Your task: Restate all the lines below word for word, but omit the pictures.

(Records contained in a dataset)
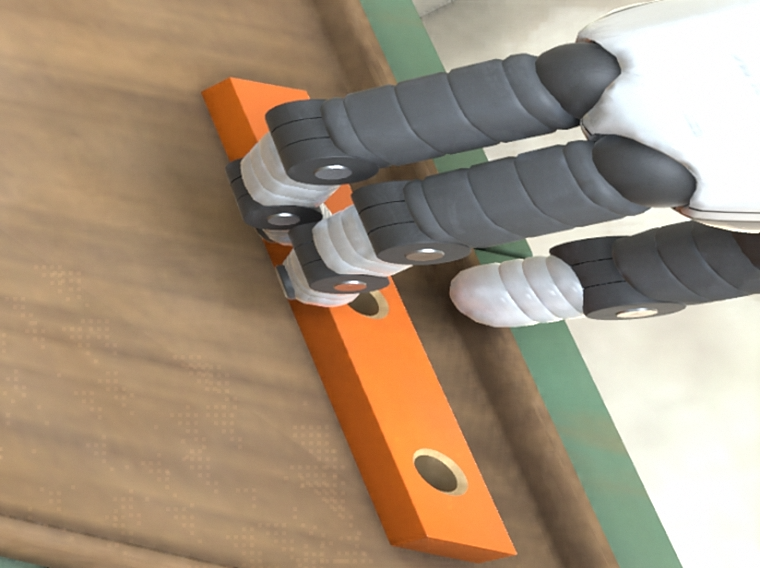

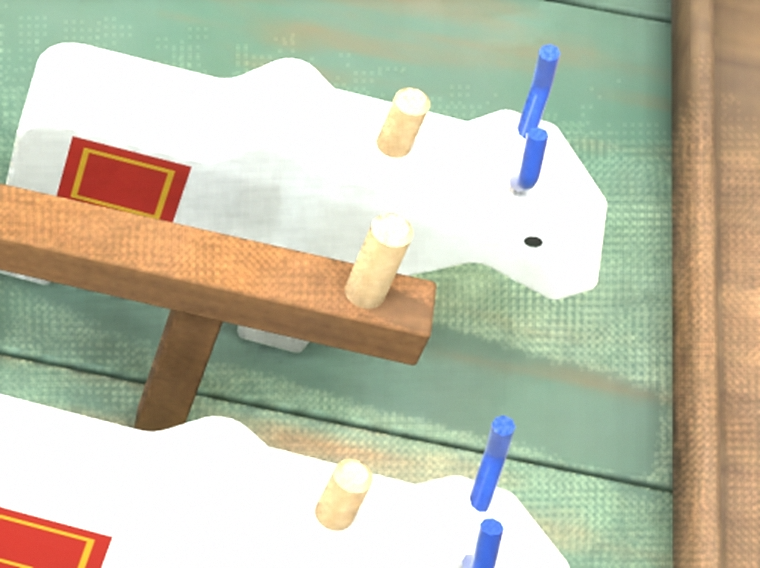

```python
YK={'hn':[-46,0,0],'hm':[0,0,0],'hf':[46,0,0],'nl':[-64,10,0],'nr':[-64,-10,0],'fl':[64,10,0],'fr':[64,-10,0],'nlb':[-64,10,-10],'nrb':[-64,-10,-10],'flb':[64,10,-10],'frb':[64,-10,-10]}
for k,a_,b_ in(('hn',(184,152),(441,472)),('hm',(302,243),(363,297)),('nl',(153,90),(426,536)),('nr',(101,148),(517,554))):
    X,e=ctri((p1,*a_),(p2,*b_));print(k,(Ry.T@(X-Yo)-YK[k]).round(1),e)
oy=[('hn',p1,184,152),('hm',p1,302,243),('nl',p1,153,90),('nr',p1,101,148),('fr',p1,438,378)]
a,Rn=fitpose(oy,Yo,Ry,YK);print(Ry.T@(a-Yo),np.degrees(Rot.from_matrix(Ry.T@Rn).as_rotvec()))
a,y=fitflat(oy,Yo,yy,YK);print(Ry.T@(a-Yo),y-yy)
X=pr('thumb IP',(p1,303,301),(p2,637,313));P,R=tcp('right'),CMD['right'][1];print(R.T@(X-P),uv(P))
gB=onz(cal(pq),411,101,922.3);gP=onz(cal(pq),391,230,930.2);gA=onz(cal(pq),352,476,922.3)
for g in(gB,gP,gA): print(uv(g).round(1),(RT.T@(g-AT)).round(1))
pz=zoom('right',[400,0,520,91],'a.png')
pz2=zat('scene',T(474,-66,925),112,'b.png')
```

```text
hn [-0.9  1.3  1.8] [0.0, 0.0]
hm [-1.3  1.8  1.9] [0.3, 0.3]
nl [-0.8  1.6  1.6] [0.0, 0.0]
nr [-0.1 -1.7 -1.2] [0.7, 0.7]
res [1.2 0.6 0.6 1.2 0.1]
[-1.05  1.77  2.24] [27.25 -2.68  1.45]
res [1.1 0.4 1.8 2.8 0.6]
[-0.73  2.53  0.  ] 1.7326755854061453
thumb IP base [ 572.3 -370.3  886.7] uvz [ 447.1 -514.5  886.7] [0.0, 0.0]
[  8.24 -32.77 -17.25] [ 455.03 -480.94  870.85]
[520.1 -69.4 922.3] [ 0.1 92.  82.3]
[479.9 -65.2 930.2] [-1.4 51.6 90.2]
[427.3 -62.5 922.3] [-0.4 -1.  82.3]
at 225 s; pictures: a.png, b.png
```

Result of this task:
```python
YK={'hn':[-46,0,0],'hm':[0,0,0],'hf':[46,0,0],'nl':[-64,10,0],'nr':[-64,-10,0],'fl':[64,10,0],'fr':[64,-10,0],'nlb':[-64,10,-10],'nrb':[-64,-10,-10],'flb':[64,10,-10],'frb':[64,-10,-10]}
for k,a_,b_ in(('hn',(184,152),(441,472)),('hm',(302,243),(363,297)),('nl',(153,90),(426,536)),('nr',(101,148),(517,554))):
    X,e=ctri((p1,*a_),(p2,*b_));print(k,(Ry.T@(X-Yo)-YK[k]).round(1),e)
oy=[('hn',p1,184,152),('hm',p1,302,243),('nl',p1,153,90),('nr',p1,101,148),('fr',p1,438,378)]
a,Rn=fitpose(oy,Yo,Ry,YK);print(Ry.T@(a-Yo),np.degrees(Rot.from_matrix(Ry.T@Rn).as_rotvec()))
a,y=fitflat(oy,Yo,yy,YK);print(Ry.T@(a-Yo),y-yy)
X=pr('thumb IP',(p1,303,301),(p2,637,313));P,R=tcp('right'),CMD['right'][1];print(R.T@(X-P),uv(P))
gB=onz(cal(pq),411,101,922.3);gP=onz(cal(pq),391,230,930.2);gA=onz(cal(pq),352,476,922.3)
for g in(gB,gP,gA): print(uv(g).round(1),(RT.T@(g-AT)).round(1))
pz=zoom('right',[400,0,520,91],'a.png')
pz2=zat('scene',T(474,-66,925),112,'b.png')
```

```text
hn [-0.9  1.3  1.8] [0.0, 0.0]
hm [-1.3  1.8  1.9] [0.3, 0.3]
nl [-0.8  1.6  1.6] [0.0, 0.0]
nr [-0.1 -1.7 -1.2] [0.7, 0.7]
res [1.2 0.6 0.6 1.2 0.1]
[-1.05  1.77  2.24] [27.25 -2.68  1.45]
res [1.1 0.4 1.8 2.8 0.6]
[-0.73  2.53  0.  ] 1.7326755854061453
thumb IP base [ 572.3 -370.3  886.7] uvz [ 447.1 -514.5  886.7] [0.0, 0.0]
[  8.24 -32.77 -17.25] [ 455.03 -480.94  870.85]
[520.1 -69.4 922.3] [ 0.1 92.  82.3]
[479.9 -65.2 930.2] [-1.4 51.6 90.2]
[427.3 -62.5 922.3] [-0.4 -1.  82.3]
at 225 s; pictures: a.png, b.png
```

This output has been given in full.